I looked at him and saw his eyes welling up. I looked back down at the my palms of my hands. I felt a tear roll down my cheek and I gave in.
"I love you too." I said quietly. "I just don't wanna be hurt anymore."
  "And you won't anymore I swear." He said.  He embraced me in a hug and I held him back.  I kissed him and he kissed back passionately.  We continued to hold each other and cry while doing so.



~Colby-
  It was 4 in the afternoon.  I had finally headed home to the boys.  I walked through the doors and saw everyone was outside by the pool.  I walked over to them and they all looked at me as if waiting for me to say something.
  "So how'd it go?" Jake asked.
  "We um....we had sex." I said.  They all gasped and got excited.
  "When?!" Sam asked on the edge of his seat.
  "When I got there and when we woke up." I said.
  "And...that's all?" Corey asked.
  "No we talked about the relationship and I begged for her back.  Then we had sex again." I shrugged. "So we're back together."
  "That's great to hear man.  You two not together didn't seem right.  Don't mess this up!" Sam scolded.



~Alice~
-Earlier
  I walked Colby down the stairs and was met with Holt in the kitchen.  He stared us down and we both awkwardly said our hellos. 
  "What are you doing here?" I asked.  He took a sip from his cup of orange juice and put his phone down.
  "I've been here since seven...I do work for you and all so it would be pretty bad if I wasn't here."  I nodded and looked at Colby.
  "Well you know Colby, right?" I chuckled dryly and he nodded.

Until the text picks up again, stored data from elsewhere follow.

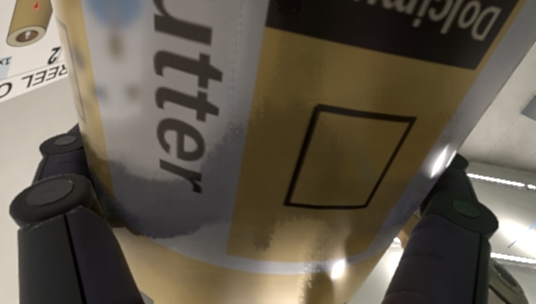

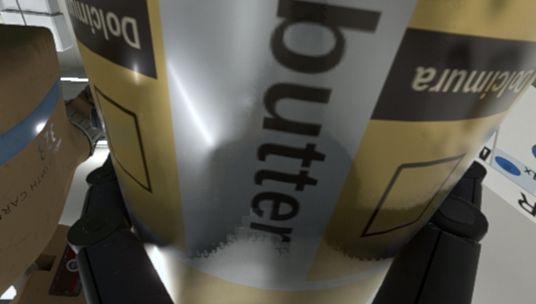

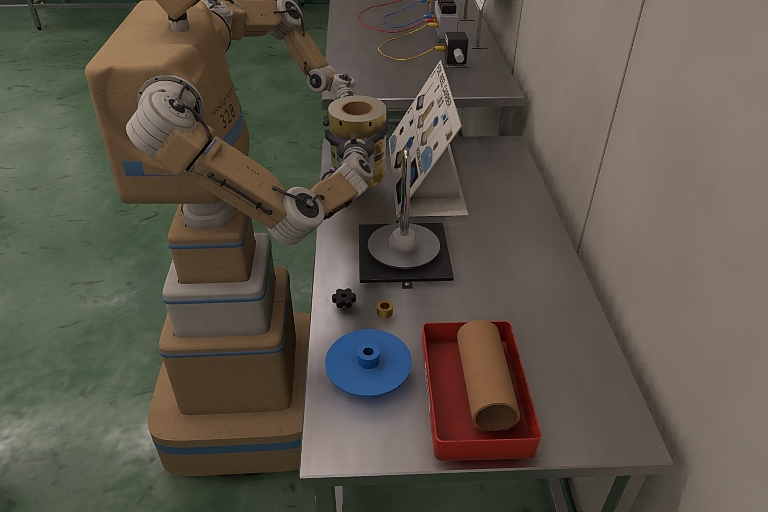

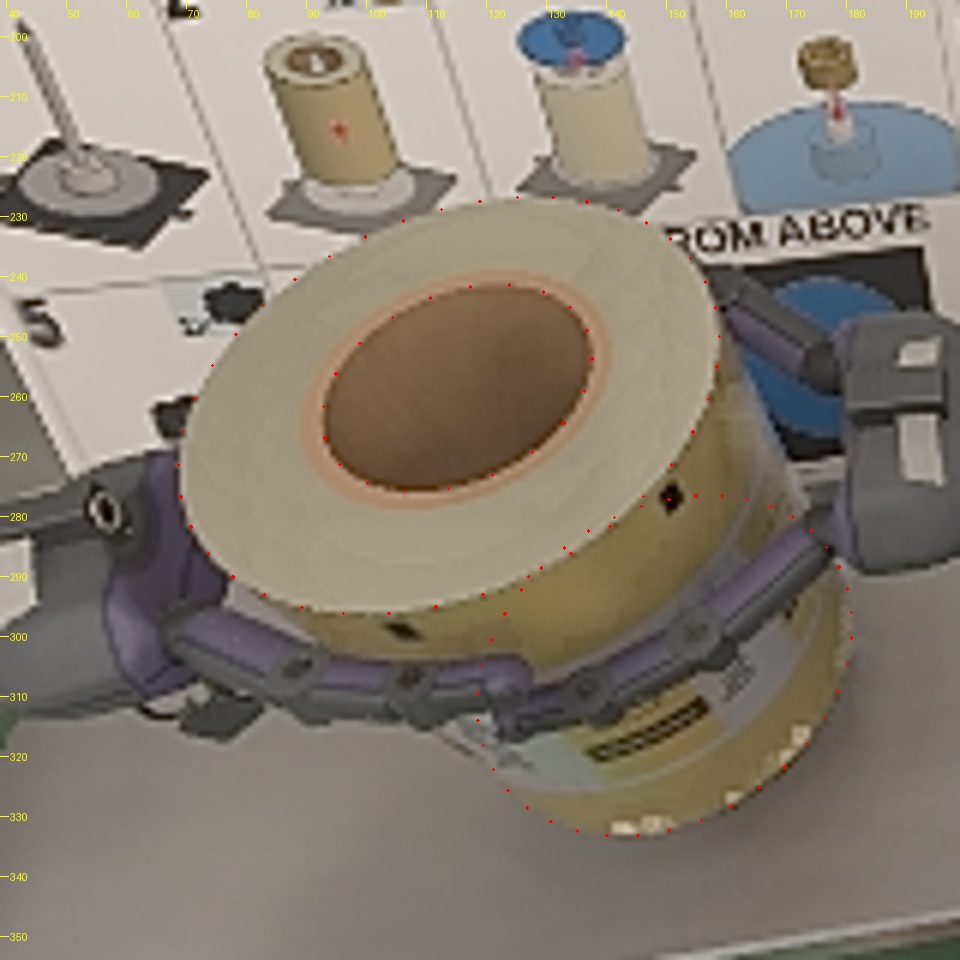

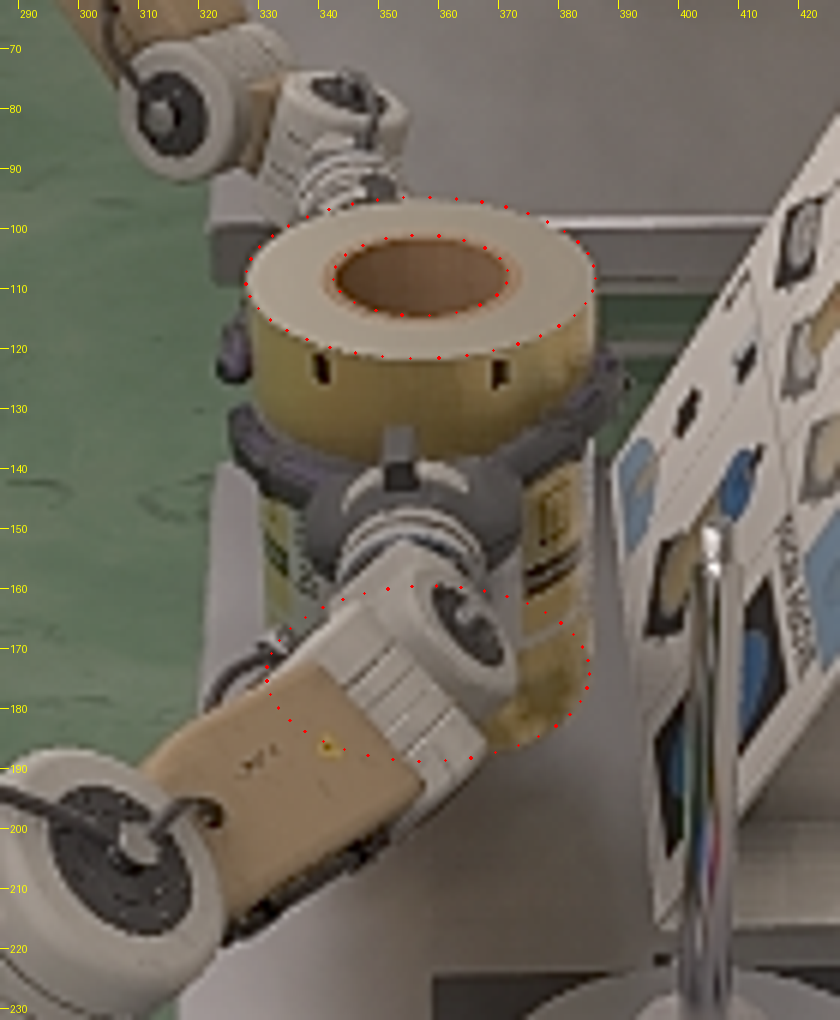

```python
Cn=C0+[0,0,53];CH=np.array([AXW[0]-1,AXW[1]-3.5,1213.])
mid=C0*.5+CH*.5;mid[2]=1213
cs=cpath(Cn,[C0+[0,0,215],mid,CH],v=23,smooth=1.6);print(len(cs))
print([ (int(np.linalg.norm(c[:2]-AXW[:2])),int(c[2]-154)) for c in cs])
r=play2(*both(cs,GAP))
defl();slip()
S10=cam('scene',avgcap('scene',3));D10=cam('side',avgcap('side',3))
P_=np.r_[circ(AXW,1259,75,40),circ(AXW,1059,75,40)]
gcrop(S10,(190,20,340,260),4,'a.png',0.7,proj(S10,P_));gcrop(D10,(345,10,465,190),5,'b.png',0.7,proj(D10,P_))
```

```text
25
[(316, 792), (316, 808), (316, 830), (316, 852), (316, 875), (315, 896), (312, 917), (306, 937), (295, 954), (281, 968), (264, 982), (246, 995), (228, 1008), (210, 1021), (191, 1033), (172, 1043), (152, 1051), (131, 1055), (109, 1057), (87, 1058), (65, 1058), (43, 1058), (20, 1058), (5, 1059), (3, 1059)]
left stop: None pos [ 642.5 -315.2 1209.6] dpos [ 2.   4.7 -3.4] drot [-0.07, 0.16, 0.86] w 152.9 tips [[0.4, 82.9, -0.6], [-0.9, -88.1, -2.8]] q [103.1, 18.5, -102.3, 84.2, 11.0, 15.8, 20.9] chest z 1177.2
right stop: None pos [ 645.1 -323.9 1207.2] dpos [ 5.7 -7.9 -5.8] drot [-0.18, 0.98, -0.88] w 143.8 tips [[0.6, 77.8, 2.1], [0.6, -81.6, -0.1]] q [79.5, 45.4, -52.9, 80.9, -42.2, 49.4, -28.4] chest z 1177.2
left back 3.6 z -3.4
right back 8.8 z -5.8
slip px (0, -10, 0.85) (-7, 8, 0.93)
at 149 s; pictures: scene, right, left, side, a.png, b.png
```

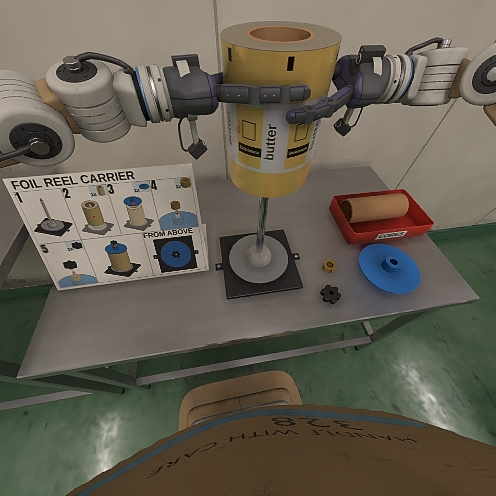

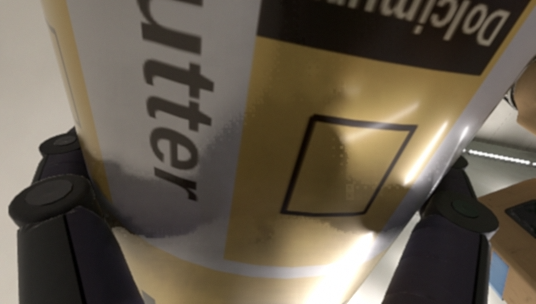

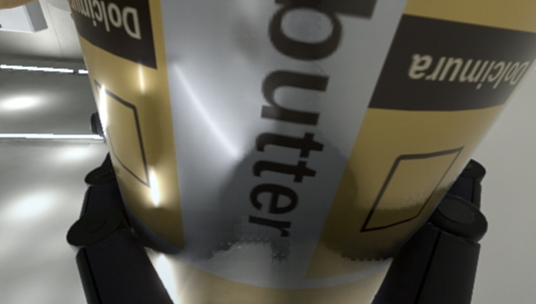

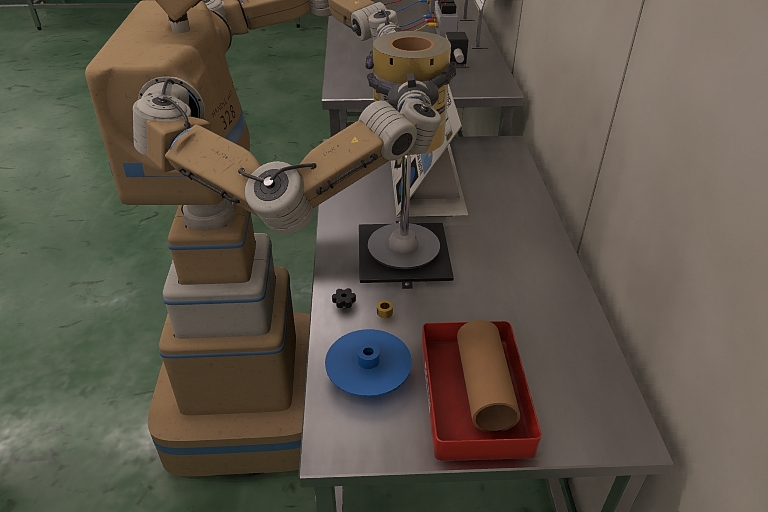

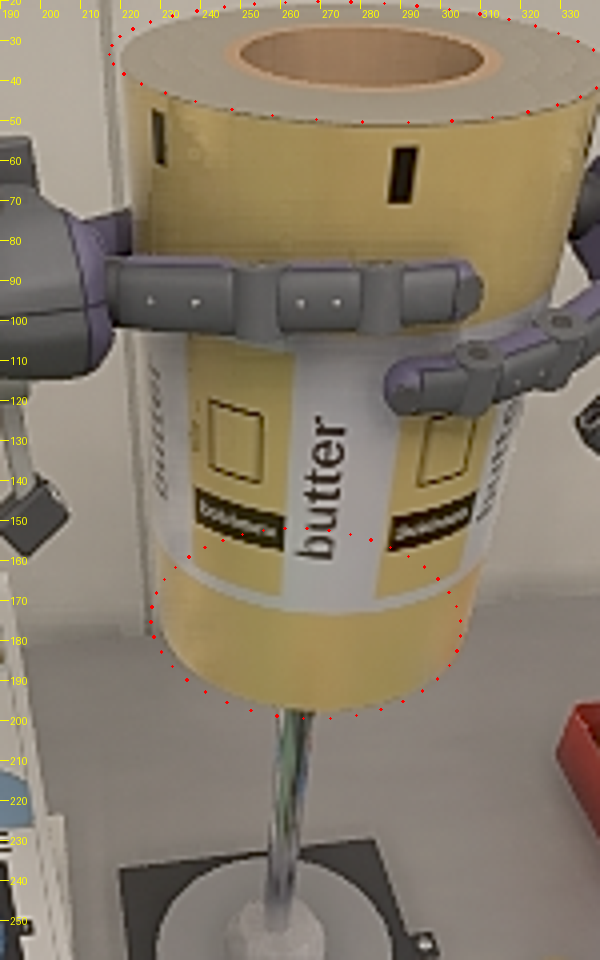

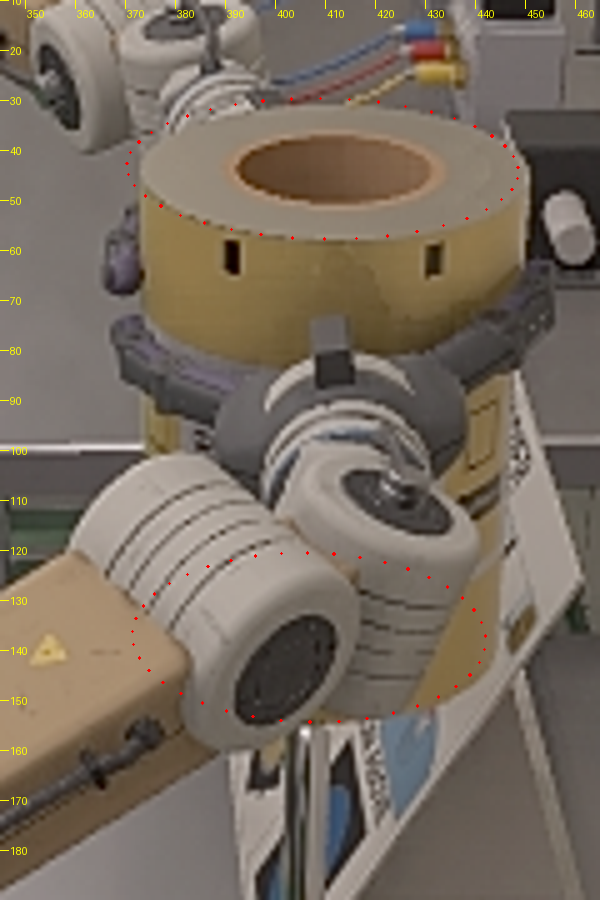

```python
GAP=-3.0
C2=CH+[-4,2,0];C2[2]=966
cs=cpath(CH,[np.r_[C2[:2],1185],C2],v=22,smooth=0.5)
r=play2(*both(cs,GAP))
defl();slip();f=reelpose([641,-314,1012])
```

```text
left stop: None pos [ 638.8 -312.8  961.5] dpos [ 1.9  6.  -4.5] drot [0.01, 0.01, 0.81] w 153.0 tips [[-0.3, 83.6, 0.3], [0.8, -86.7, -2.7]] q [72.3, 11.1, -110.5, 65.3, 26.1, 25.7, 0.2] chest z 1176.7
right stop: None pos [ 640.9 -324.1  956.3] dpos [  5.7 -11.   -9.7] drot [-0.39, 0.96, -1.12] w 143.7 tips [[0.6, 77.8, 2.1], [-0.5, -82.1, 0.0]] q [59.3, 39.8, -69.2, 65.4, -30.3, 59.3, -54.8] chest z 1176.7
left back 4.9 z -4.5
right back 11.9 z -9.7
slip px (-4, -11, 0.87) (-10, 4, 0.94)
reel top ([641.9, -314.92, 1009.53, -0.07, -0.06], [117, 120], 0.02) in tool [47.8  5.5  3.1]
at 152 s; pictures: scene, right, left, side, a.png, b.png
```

  "Good morning." Colby said awkward.
  "It's two in the afternoon." Holt responded.
  "Good afternoon." Colby said quickly.  Holt nodded and looked back at his phone.
  "Alice get ready.  Your meeting is in an hour." Holt said, not looking up from his phone. "You were supposed to meet Molly for brunch but you two were busy."
  I blushed and turned to Colby, who was also blushing.  We exchanged goodbyes and he headed out the door.  I turned back to Holt and he still had a blank look.
  "I know what your thinking." I started. "I really love Colby and I just can't-"
  "You don't need to explain yourself." He shrugged. "If you love him who am I to stop you."
  I gave him a smile as a way of thanking him for his support.  Now I have to explain myself to Molly...and the internet.